George W. Bush was about to see his choice elevated to chief justice of the United States on Labor Day 2005, and there was still a fighting chance Congress would permit his top second-term wish of getting some Social Security savings invested in the markets. His political capital evaporated immediately thereafter, when fury at his arms-length response to Hurricane Katrina combined with imploding support for the Iraq War.
For Obama, the lessons of his recent two-term predecessors is this: Even if he succeeds in weathering the current scandalous-sounding triple whammy — the IRS targeting of conservative groups, the seizing of journalists’ phone records, the shifting story about the Libya consulate attack — the president will be in the clear no longer than Election Day 2014. By then his legislative goals will have either been met or sidetracked for the duration.
His political opponents will make sure of it, one way or another.
Maybe they will tiptoe past the point of no return in pursuing a controversy, the way the Watergate investigations progressed, because plenty of lawmakers in both parties were willing to disbelieve as long as possible that their president was a criminal conspirator.
Maybe they’ll launch a formalized bipartisan court of inquiry, a la the Iran-Contra hearings, the path Democrats who ran the 100th Congress chose for marginalizing a still personally popular president.
Maybe the zealous umbrage and take-no-prisoners partisanship of a few Republicans will trump the cooler heads of the rest, the way Tom DeLay and his acolytes forced their way past the conventional wisdom that lying about sex with an intern was not the sort of “high crime” that drafters of the Impeachment Clause had in mind.
In each of those cases, the party that wasn’t running the White House came up with a way to turn one scandal into their best leverage for neutralizing whatever mandate could be claimed from the previous presidential election.
That’s not what happened four years ago. The most prominent scandal then — the case of the covert CIA agent exposed by White House officials as payback for her diplomat husband’s apostasy on Iraq — was certainly seamy. But no one ever talked seriously about impeaching Bush for it.

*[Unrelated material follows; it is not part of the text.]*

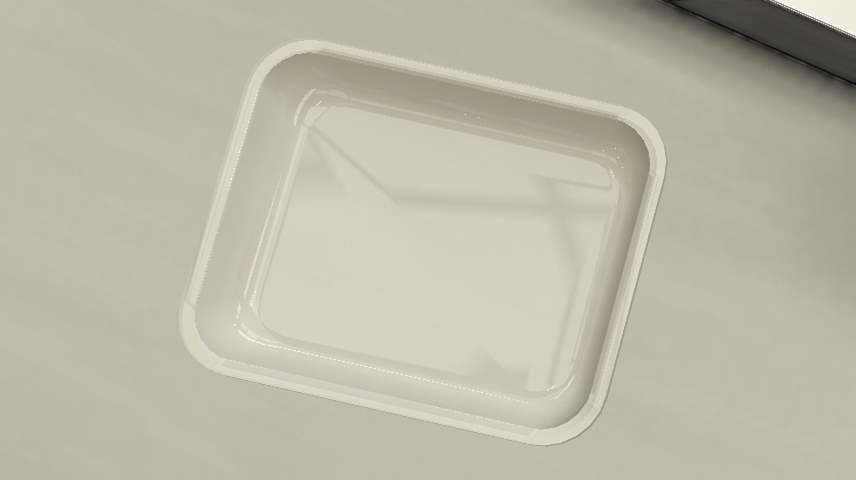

Instead, the Democratic minority decided its best approach was to turn its collective back on almost everything the president asked for, betting the voters would respond to the gridlock by turning over to them the keys to both the House and Senate in 2006.
It worked just as planned. That’s why the best wager at the moment is that Republicans will start emulating that approach very soon, assuming it can’t help but cement the universal expectation that they’ll hold the House and make a strong run at taking back the Senate next year.
Although an immigration overhaul remains the potential top-shelf exception, deficit curbs and gun control and the rest of Obama’s wishes will simply be left to wither. Instead, the GOP will seek to fill the air with a welter of oversight hearings on the three controversies of the moment, with some Democrats joining the outrage in the name of buying themselves political cover.
And the 2014 campaign will rumble into second gear as early as ever. For those of you not yet counting, the election is now 538 days away.